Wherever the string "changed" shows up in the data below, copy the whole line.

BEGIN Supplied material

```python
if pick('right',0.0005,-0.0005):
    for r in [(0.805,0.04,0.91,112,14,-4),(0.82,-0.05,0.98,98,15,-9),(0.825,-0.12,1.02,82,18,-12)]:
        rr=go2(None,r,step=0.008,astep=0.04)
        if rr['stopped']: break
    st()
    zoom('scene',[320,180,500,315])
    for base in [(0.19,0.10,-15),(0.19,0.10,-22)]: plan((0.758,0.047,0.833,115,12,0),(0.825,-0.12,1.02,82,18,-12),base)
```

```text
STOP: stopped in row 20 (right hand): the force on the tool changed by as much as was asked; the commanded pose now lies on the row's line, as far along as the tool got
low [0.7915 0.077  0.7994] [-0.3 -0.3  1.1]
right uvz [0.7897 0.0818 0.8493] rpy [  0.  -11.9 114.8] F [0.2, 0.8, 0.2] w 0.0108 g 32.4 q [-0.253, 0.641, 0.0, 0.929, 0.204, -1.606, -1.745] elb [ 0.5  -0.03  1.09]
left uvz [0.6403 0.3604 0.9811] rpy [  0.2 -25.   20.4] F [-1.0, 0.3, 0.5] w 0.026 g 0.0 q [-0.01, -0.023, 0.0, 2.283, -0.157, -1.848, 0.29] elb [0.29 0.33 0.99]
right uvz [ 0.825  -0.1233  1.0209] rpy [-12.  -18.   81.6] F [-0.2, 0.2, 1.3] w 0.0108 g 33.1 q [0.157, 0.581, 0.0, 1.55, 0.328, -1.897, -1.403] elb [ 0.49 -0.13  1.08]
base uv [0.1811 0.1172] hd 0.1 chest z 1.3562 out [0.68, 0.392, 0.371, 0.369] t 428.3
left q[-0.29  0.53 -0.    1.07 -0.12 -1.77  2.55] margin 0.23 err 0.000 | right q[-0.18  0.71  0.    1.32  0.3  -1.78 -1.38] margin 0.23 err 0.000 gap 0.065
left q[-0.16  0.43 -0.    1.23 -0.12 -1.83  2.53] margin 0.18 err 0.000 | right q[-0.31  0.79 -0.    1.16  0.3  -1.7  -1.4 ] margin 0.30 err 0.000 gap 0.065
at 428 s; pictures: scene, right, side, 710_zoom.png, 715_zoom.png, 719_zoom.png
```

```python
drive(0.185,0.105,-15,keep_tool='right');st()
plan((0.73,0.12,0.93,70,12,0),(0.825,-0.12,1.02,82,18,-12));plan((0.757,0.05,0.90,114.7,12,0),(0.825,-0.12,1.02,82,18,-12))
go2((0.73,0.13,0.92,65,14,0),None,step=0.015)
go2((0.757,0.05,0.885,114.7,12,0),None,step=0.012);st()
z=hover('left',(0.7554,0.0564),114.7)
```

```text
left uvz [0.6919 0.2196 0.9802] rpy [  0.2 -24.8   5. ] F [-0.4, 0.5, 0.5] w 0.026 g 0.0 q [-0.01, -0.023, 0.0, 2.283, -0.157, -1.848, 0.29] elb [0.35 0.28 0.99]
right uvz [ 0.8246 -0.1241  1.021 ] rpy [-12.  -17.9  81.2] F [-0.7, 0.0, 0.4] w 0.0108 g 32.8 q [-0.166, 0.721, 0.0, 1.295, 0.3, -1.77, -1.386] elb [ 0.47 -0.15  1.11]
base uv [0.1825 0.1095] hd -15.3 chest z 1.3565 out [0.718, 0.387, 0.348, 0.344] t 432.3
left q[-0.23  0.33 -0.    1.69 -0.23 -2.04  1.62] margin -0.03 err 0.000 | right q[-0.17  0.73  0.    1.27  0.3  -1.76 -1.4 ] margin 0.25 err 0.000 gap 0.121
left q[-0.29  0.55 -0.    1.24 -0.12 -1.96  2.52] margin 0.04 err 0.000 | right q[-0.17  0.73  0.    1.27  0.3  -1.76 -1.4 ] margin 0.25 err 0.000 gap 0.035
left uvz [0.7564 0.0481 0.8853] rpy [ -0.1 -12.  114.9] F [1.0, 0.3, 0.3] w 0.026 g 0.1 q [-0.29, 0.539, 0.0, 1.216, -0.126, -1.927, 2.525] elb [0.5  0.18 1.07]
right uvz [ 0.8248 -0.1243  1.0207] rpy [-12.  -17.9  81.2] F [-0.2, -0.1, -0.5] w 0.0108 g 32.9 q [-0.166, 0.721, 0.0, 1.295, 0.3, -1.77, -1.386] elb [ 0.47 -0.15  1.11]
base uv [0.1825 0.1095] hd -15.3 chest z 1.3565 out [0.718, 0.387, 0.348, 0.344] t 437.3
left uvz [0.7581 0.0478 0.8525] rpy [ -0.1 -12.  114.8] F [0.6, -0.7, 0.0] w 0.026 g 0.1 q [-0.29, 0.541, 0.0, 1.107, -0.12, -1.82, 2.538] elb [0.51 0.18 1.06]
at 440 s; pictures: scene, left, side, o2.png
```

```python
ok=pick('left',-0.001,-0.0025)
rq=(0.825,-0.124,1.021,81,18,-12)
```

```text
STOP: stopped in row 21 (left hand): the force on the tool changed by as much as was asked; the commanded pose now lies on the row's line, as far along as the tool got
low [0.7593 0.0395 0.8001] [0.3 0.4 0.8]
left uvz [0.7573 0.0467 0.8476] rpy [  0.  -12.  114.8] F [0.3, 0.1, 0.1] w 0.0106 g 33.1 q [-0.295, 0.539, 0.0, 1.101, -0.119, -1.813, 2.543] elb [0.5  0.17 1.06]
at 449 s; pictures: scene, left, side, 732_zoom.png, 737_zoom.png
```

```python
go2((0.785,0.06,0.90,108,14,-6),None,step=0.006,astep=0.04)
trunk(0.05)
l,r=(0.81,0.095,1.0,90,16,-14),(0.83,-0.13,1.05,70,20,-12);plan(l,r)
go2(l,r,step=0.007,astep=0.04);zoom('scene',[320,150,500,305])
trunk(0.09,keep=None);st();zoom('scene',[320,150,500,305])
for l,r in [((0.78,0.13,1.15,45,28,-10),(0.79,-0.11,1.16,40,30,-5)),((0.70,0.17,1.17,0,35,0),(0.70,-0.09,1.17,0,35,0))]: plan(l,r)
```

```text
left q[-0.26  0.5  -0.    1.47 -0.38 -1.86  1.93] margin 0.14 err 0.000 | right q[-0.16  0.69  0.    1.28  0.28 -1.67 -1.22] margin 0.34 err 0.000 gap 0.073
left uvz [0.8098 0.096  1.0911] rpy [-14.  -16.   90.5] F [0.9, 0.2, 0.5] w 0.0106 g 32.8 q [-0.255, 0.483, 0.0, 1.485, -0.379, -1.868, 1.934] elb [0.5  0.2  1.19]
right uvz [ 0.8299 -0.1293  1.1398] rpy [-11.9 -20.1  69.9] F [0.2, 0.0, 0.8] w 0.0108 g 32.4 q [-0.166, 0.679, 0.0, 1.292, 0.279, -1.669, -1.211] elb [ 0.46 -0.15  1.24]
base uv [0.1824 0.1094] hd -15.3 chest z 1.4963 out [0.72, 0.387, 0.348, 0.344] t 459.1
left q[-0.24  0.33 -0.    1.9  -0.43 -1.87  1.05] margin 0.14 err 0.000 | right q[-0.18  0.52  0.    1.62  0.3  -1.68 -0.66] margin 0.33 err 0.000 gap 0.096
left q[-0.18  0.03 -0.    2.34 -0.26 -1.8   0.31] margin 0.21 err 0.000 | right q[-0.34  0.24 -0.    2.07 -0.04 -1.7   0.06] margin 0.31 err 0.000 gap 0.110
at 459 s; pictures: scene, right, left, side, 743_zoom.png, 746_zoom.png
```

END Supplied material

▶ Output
STOP: stopped in row 20 (right hand): the force on the tool changed by as much as was asked; the commanded pose now lies on the row's line, as far along as the tool got
STOP: stopped in row 21 (left hand): the force on the tool changed by as much as was asked; the commanded pose now lies on the row's line, as far along as the tool got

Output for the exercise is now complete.